TERÖRÜN PANZEHİRİ DİN
Anayasalar yapılırken konjoktürel nedenler de etkili olmuştur. Mevcut anayasa büyük bir terör dalgasından sonra yapılmıştır. Din Eğitiminin terörü önlemede ne kadar önemli olduğu görülmüş, anayasanın yapılması ve uygulanmasında bu gerçek gözetilmiştir.
Bugün de büyük bir terör dalgası ile karşı karşıyayız. Bugünkü terörün adı bölücü terördür. Irkçı ve din dışı bir ideolojinin hakim olduğu terör dalgası maalesef güvenlik tedbirleri ile yok edilememiştir.
Yeni anayasa yapılırken bu gerçek de dikkate alınmakta, vatandaşlık tanımından diğer hak ve özgürlüklere kadar bir dizi değişiklik düşünülmektedir.
Ancak bazı gerçekler de gözden kaçırılmaktadır.
Ayrılıkçı anlayışların oluşmasına neden olan uygulamaların ve anlayışların değiştirilmesinde, birleştirici en temel unsur olan din konusundaki yanlışların düzeltilmesi es geçilmektedir.
Yine konjoktürel nedenlerle laik, ırkçı ve ideolojik bir devlet oluşumunu sağlayan anayasal süreçler esnasında gözetilmeyen toplumsal gerçekler, bir sonraki anayasa yapımında karşımıza sorun olarak çıkmaktadır.
Modern devlet anlayışında tabulara yer olmamasına rağmen elimizi kolumuzu bağlayan, kendi ellerimizle oluşturduğumuz tabular nedeniyle çözümler üretememekteyiz.
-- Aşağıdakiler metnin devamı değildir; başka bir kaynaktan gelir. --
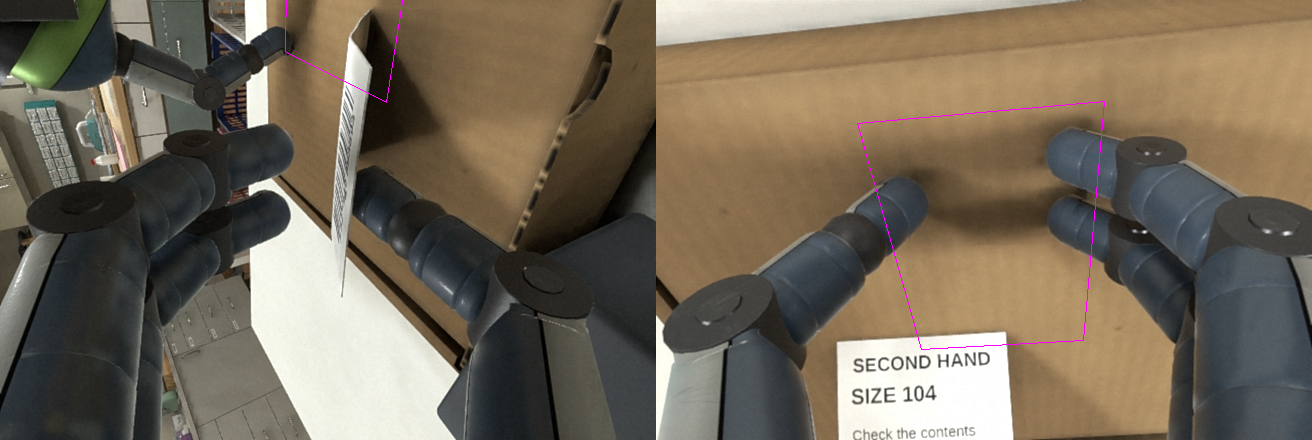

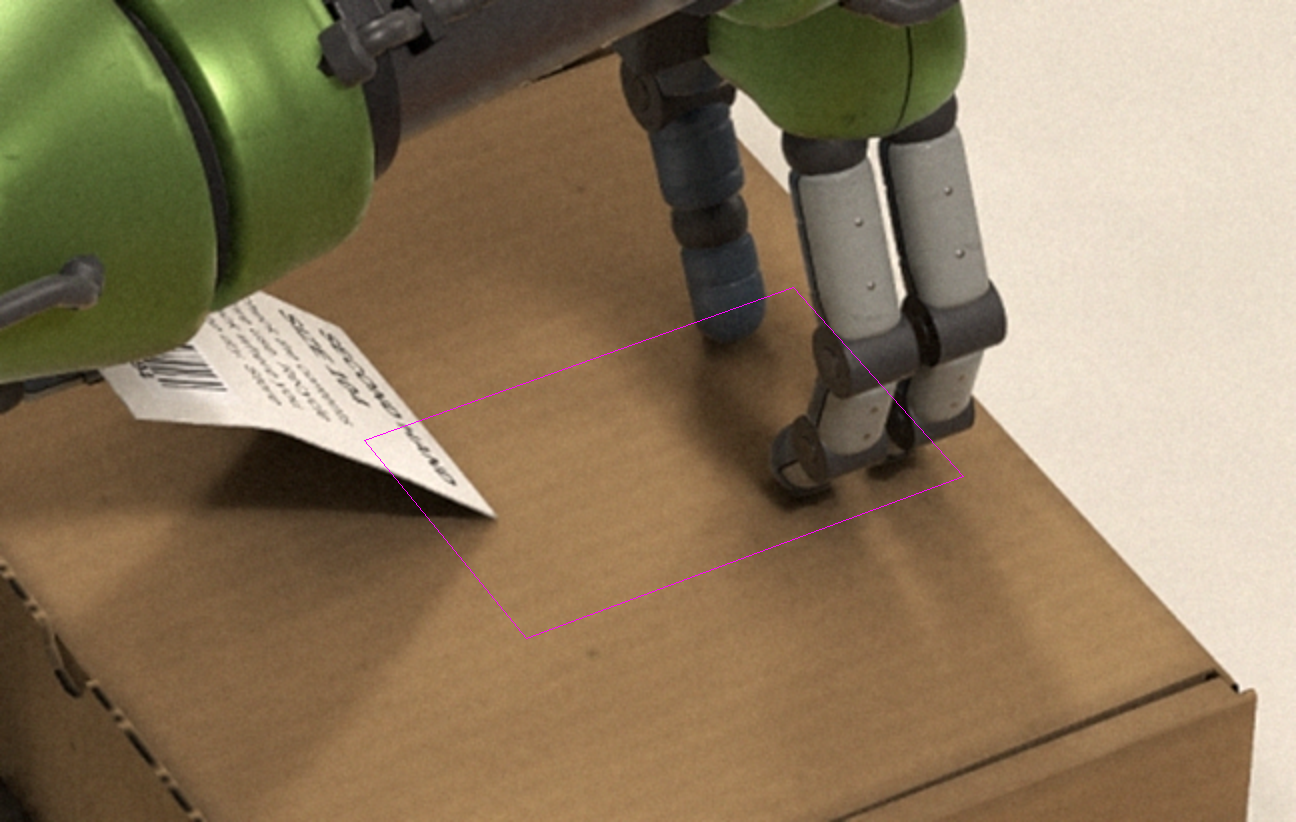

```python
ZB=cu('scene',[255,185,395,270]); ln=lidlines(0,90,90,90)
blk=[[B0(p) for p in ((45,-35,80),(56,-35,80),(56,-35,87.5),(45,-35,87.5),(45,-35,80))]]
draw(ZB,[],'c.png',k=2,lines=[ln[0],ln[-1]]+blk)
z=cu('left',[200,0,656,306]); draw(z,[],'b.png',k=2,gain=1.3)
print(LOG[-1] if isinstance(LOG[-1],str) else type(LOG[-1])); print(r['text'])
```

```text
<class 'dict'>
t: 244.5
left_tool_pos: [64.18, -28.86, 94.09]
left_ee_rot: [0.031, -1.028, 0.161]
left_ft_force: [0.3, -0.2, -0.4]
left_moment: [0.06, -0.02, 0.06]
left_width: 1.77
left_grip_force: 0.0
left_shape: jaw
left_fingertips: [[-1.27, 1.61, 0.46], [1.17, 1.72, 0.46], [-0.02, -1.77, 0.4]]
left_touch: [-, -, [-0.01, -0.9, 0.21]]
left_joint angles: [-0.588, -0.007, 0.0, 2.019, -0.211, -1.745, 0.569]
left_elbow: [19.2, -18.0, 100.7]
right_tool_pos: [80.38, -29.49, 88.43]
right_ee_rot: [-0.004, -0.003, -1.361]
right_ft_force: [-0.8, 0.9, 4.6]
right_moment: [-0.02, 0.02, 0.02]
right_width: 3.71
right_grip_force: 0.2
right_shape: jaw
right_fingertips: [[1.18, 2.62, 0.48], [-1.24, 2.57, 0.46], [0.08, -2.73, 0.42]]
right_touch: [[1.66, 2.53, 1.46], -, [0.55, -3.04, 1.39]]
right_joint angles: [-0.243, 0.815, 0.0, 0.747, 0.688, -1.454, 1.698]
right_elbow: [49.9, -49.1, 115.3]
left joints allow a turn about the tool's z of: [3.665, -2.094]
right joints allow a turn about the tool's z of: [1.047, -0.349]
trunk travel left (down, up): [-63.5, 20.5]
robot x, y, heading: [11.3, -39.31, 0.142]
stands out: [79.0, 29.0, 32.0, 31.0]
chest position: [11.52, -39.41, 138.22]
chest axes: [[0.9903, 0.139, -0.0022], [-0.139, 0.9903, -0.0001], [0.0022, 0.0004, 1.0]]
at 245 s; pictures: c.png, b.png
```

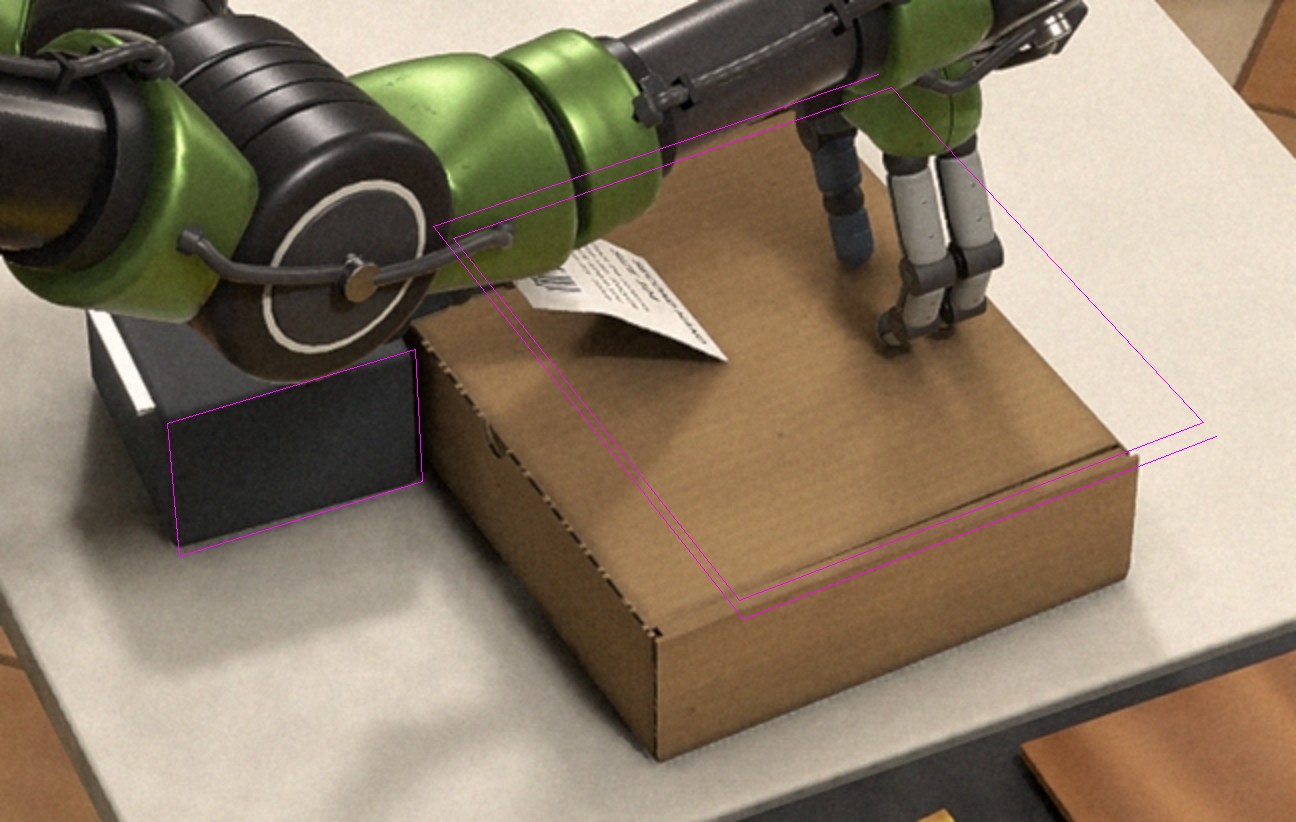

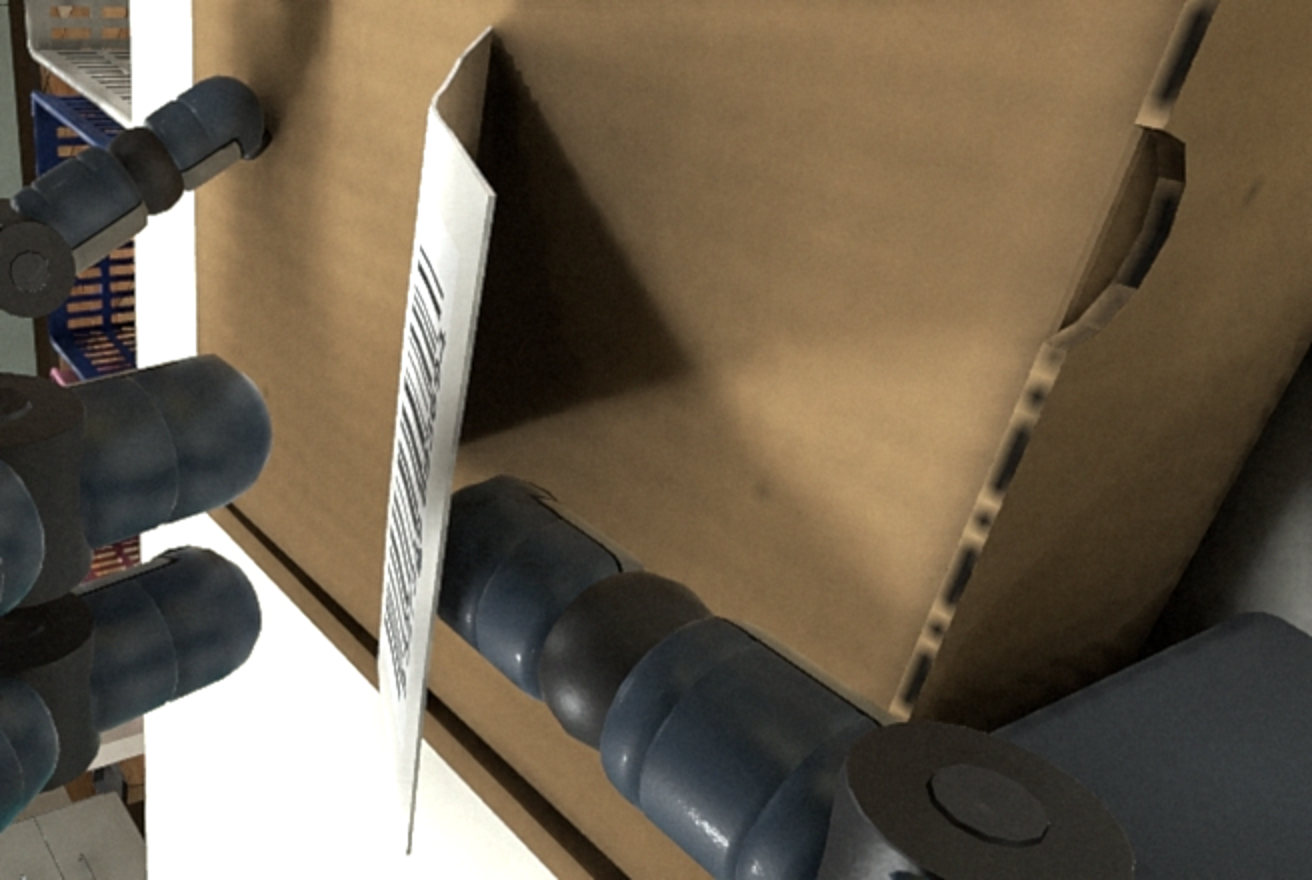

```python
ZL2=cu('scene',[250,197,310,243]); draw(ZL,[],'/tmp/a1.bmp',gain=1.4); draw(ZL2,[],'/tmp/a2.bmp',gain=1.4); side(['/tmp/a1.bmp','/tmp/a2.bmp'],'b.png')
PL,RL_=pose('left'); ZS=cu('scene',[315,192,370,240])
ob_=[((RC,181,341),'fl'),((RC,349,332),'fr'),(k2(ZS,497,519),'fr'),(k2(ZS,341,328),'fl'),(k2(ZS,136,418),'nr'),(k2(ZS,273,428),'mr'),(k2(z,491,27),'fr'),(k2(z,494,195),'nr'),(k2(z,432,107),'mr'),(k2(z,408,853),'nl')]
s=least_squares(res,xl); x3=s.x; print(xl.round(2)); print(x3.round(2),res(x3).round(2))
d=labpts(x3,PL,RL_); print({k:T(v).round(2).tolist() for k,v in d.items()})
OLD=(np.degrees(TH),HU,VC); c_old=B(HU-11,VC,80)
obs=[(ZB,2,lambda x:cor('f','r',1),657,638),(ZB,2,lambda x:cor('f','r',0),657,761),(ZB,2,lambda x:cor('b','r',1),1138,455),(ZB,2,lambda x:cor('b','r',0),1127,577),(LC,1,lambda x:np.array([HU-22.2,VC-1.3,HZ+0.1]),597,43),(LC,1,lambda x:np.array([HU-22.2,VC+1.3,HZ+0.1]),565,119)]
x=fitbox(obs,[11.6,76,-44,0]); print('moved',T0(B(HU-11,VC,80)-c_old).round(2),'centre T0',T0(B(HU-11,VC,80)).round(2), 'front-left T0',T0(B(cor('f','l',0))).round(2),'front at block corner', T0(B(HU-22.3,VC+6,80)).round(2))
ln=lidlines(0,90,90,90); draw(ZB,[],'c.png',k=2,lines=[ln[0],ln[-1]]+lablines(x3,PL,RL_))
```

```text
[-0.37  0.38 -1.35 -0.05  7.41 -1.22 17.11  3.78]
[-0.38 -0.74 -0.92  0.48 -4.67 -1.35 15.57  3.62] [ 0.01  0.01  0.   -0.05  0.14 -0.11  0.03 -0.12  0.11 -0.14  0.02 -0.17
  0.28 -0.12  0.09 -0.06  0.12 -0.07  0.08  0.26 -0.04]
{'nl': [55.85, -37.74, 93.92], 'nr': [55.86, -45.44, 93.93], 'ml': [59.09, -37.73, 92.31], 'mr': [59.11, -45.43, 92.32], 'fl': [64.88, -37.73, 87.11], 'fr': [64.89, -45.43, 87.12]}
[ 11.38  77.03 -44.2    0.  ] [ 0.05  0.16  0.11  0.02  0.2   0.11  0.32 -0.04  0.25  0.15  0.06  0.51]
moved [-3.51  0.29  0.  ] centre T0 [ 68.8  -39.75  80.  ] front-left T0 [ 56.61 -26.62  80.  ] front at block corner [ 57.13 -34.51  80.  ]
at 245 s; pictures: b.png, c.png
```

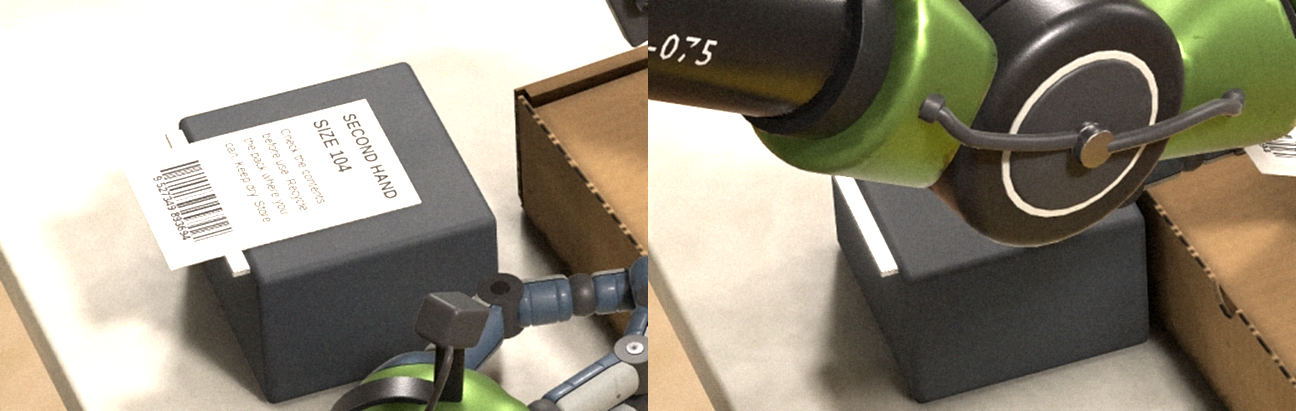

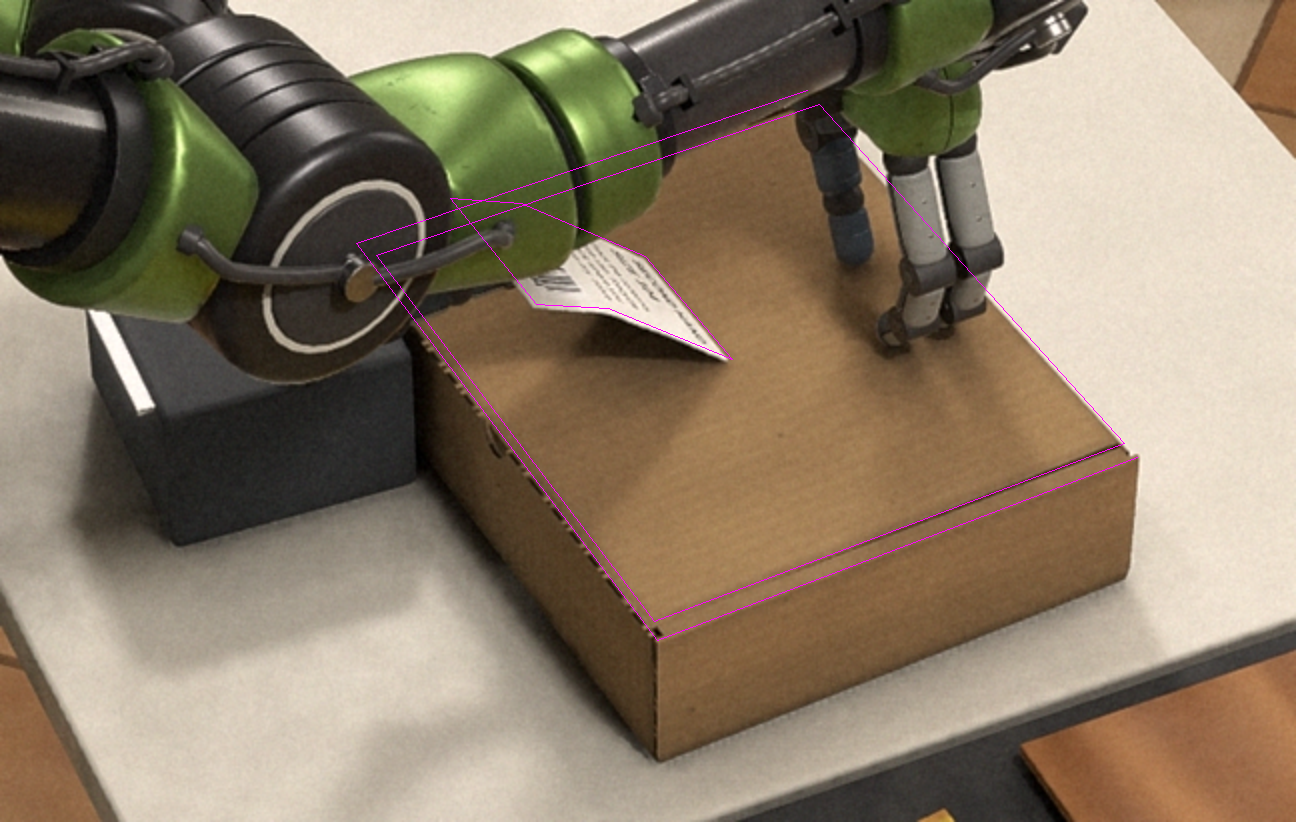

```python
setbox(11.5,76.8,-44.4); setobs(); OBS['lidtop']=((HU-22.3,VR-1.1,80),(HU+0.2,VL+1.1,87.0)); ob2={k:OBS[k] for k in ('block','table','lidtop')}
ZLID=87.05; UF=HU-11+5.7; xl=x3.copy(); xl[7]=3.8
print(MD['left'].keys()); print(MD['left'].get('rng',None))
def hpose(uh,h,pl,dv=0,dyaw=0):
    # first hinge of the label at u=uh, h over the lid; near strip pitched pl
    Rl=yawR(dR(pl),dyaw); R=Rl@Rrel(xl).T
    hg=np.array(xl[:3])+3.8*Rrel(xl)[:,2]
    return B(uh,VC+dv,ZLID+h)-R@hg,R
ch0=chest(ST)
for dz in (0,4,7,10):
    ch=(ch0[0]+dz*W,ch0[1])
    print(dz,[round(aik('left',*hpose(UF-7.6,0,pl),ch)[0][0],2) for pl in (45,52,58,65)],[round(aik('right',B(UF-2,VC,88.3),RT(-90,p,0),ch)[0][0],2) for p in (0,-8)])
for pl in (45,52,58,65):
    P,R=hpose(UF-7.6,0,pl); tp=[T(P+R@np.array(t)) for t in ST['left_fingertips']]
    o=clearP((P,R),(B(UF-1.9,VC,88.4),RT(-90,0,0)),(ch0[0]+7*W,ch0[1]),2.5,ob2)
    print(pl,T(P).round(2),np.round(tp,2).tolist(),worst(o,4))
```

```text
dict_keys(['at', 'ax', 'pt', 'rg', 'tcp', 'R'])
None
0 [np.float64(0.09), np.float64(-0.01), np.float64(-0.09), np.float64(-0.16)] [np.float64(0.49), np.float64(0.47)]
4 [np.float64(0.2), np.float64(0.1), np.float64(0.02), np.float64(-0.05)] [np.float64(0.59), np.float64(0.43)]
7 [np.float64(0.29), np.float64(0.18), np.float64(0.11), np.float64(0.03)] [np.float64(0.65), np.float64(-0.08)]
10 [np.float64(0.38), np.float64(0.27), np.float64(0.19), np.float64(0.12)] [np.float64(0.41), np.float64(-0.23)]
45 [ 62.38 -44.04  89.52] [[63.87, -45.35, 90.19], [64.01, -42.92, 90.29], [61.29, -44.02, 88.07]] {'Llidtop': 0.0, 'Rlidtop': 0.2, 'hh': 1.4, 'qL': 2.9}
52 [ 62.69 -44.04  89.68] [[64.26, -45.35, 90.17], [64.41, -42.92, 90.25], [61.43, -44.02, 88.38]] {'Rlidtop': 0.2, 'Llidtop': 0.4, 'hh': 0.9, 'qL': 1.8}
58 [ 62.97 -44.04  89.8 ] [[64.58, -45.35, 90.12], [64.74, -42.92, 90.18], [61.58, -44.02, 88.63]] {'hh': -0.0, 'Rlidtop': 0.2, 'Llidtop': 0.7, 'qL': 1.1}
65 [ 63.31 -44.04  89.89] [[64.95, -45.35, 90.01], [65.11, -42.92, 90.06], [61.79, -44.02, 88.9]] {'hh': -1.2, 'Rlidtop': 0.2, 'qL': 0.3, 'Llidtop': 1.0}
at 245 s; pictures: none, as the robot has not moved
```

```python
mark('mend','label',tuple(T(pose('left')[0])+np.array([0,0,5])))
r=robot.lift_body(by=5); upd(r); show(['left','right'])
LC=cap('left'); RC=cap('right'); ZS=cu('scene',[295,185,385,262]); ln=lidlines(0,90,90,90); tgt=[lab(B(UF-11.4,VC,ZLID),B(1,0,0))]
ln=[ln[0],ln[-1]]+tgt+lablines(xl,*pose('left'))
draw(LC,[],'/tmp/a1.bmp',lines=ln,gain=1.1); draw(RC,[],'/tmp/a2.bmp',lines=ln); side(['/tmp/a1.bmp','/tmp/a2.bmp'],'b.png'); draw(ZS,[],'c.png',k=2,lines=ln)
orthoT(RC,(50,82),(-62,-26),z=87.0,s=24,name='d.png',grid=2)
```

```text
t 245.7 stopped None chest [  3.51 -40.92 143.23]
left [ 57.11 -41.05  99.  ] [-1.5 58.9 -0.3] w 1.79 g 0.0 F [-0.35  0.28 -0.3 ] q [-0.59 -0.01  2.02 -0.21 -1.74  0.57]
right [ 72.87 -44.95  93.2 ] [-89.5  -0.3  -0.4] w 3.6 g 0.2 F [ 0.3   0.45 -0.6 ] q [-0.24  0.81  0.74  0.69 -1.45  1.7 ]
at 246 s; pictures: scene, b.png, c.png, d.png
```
Biliyoruz ki terörün panzehiri dindir. Bölücü terörün de panzehiri dindir. Terörün yoğun yaşandığı bölgelerde tabularımızla yok ettiğimiz toplumsal gerçekler ve örgütlenmeler, bugün ihtiyaç olarak karşımıza gelmektedir. Ancak elimiz kolumuz bağlı olduğu için çözüm yolunda adımlar atamıyoruz.
Bölgeyi iyi bilenlerin dile getirdikleri iki gerçek vardır. Yeni anayasa yapım sürecinde bu iki gerçeğin dikkate alınması gerekmektedir.
Bu iki gerçekten birincisi, tekke ve zaviyelerin ortadan kaldırılması ile zayıflayan ve yok olan tasavuffi, tarikat örgütlenmeleridir. Bölgenin tümünü ve sınır aşan coğrafyaları bile etkileyen bu yapılanmanın yerini terörist örgütlenmeler almıştır.
İkincisi de bölgede çok etkili olan medreselerin ortadan kaldırılmasıdır.
Bir seferinde göstermelik bile olsa bir medrese icazet törenine katılmıştım. Göstermelik olduğunu ifade ettiğim bir törenin bile nasıl bir kurumsal yapı olduğunu görmüştüm. Geçmişi asırlara dayanan böylesi kurumsal yapılarımızı ortadan kaldırırken doğacak boşlukları hesap edemedik.
Yeni anayasa yapım sürecinde bölgedeki dindar halkın eksikliğini gördüğü ve ihtiyaç hissettiği boşlukların da doldurulması gerekmektedir.
Madem yeni anayasa entelektüellerin deyimiyle “demo” nun anayasası olacaktır, öyleyse halkın çoğunluğunun benim diyebileceği ve taleplerini karşılayan bir anayasa olmalıdır.
Dini özgürlükler konusunda, çoğunluğun talepleri ertelenemez. Oluşturulmuş tabular nedeniyle insan haysiyetini öncelemeyen bir anayasa yapılamaz.
Madem pantolon dar gelmekte ve sıkmaktadır, yeni ve dar gelmeyen ve sıkmayan bir pantolon ihtiyacı vardır, öyleyse bünyenin hiçbir yerine zarar vermeyen, sıkmayan, dar veya geniş gelmeyen yeni bir pantolon gereklidir.
Dini özgürlükler bir de bu açıdan görülmelidir. Gerekliliği bir de bu açıdan değerlendirilmelidir.